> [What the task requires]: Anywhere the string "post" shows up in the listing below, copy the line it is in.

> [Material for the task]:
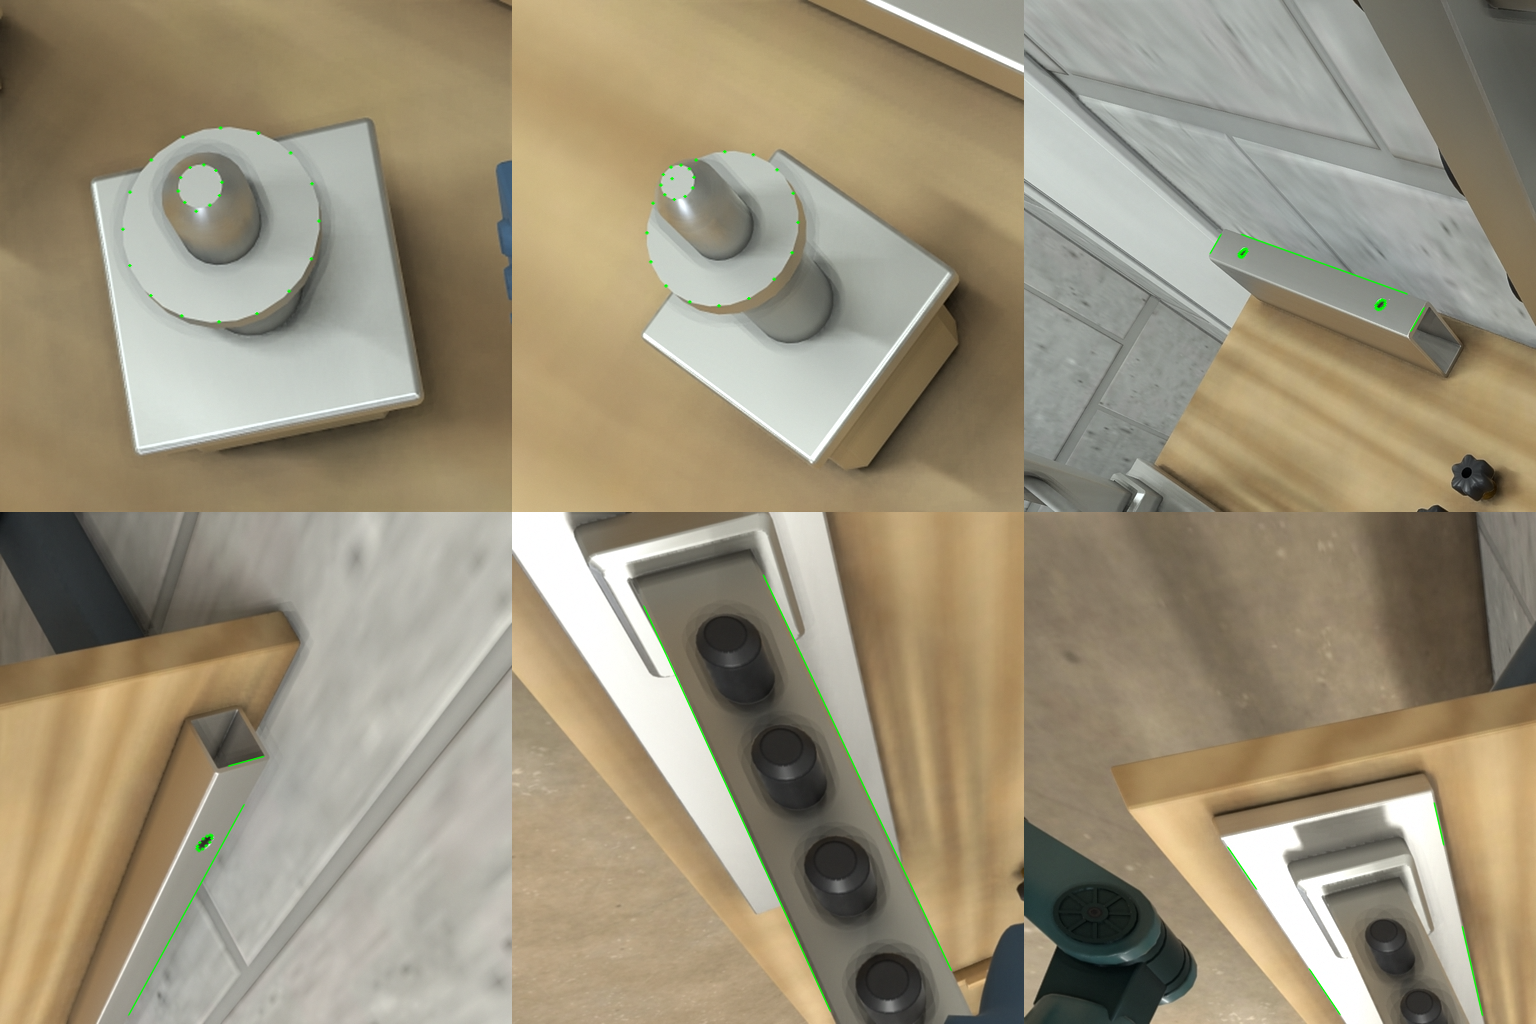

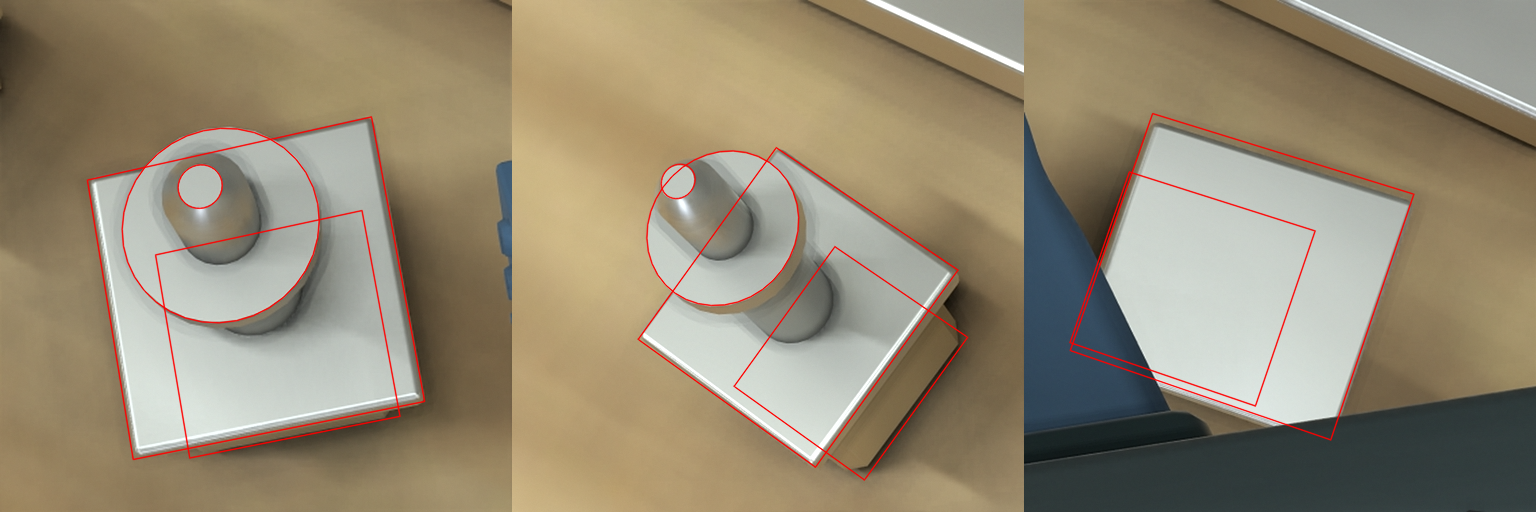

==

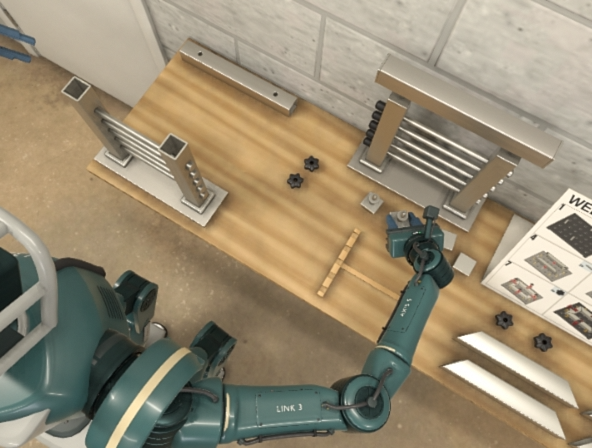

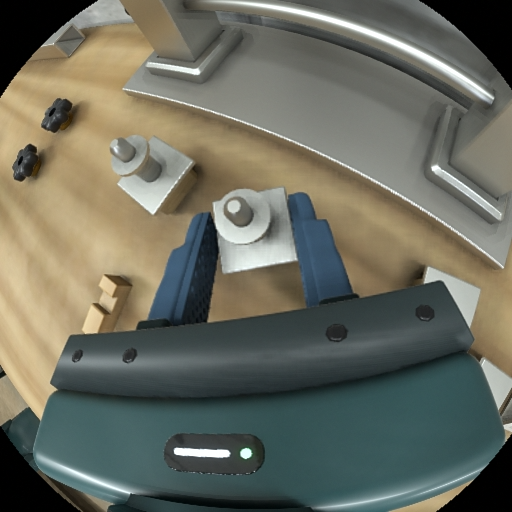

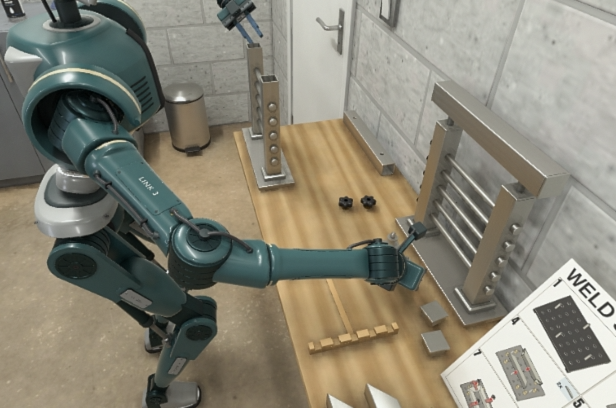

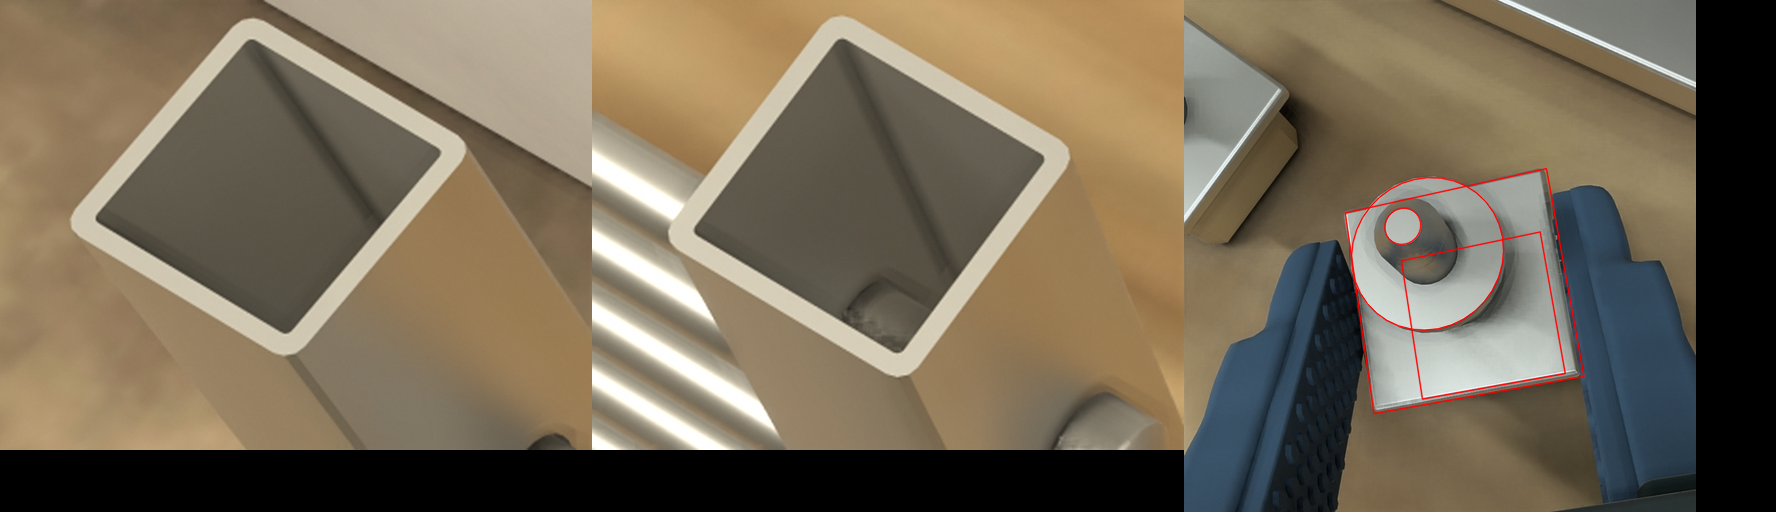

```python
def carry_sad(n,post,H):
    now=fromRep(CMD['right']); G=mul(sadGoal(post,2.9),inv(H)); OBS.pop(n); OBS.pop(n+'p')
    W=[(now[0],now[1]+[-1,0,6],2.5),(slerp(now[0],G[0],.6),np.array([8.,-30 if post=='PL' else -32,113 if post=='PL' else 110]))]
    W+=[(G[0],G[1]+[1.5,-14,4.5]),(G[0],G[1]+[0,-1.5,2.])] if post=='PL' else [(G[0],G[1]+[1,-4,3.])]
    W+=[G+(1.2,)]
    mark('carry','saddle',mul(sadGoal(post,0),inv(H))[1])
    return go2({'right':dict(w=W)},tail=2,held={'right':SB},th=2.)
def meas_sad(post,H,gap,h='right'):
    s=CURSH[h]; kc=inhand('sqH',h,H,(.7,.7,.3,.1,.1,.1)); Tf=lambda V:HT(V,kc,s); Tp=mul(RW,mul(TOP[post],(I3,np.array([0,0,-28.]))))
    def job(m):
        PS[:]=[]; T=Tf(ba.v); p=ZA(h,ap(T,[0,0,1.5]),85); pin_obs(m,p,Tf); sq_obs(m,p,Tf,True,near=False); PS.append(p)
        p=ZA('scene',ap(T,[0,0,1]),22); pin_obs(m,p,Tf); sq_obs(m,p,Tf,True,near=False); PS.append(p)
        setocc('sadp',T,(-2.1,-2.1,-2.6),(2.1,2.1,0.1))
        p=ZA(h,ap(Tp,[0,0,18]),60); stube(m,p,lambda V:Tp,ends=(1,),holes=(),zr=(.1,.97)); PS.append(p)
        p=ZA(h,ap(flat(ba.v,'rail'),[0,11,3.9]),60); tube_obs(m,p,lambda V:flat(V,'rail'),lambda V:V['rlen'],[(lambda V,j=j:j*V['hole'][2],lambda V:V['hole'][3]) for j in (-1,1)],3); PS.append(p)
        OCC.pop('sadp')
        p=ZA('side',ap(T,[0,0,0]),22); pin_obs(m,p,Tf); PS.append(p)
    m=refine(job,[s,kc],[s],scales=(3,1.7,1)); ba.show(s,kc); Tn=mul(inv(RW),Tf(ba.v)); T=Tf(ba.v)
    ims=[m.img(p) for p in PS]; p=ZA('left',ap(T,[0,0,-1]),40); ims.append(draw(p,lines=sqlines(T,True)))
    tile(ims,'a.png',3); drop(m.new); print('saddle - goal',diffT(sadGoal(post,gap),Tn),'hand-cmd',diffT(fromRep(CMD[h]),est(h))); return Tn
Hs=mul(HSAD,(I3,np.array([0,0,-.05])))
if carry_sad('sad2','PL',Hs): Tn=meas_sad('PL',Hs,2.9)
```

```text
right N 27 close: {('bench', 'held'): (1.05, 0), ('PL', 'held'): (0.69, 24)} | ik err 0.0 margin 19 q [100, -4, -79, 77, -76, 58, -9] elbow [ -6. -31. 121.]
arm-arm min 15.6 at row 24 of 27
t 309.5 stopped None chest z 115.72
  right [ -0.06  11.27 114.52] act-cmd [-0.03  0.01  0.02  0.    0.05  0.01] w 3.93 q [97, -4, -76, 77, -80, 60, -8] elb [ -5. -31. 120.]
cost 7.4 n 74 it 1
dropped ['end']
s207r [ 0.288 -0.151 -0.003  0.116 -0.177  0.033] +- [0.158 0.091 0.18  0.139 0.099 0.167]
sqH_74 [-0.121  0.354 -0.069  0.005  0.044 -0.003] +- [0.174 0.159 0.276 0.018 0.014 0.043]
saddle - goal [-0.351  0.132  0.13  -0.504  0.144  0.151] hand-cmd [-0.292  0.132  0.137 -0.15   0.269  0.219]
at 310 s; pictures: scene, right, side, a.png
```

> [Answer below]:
def carry_sad(n,post,H):
    now=fromRep(CMD['right']); G=mul(sadGoal(post,2.9),inv(H)); OBS.pop(n); OBS.pop(n+'p')
    W=[(now[0],now[1]+[-1,0,6],2.5),(slerp(now[0],G[0],.6),np.array([8.,-30 if post=='PL' else -32,113 if post=='PL' else 110]))]
    W+=[(G[0],G[1]+[1.5,-14,4.5]),(G[0],G[1]+[0,-1.5,2.])] if post=='PL' else [(G[0],G[1]+[1,-4,3.])]
    mark('carry','saddle',mul(sadGoal(post,0),inv(H))[1])
def meas_sad(post,H,gap,h='right'):
    s=CURSH[h]; kc=inhand('sqH',h,H,(.7,.7,.3,.1,.1,.1)); Tf=lambda V:HT(V,kc,s); Tp=mul(RW,mul(TOP[post],(I3,np.array([0,0,-28.]))))
    tile(ims,'a.png',3); drop(m.new); print('saddle - goal',diffT(sadGoal(post,gap),Tn),'hand-cmd',diffT(fromRep(CMD[h]),est(h))); return Tn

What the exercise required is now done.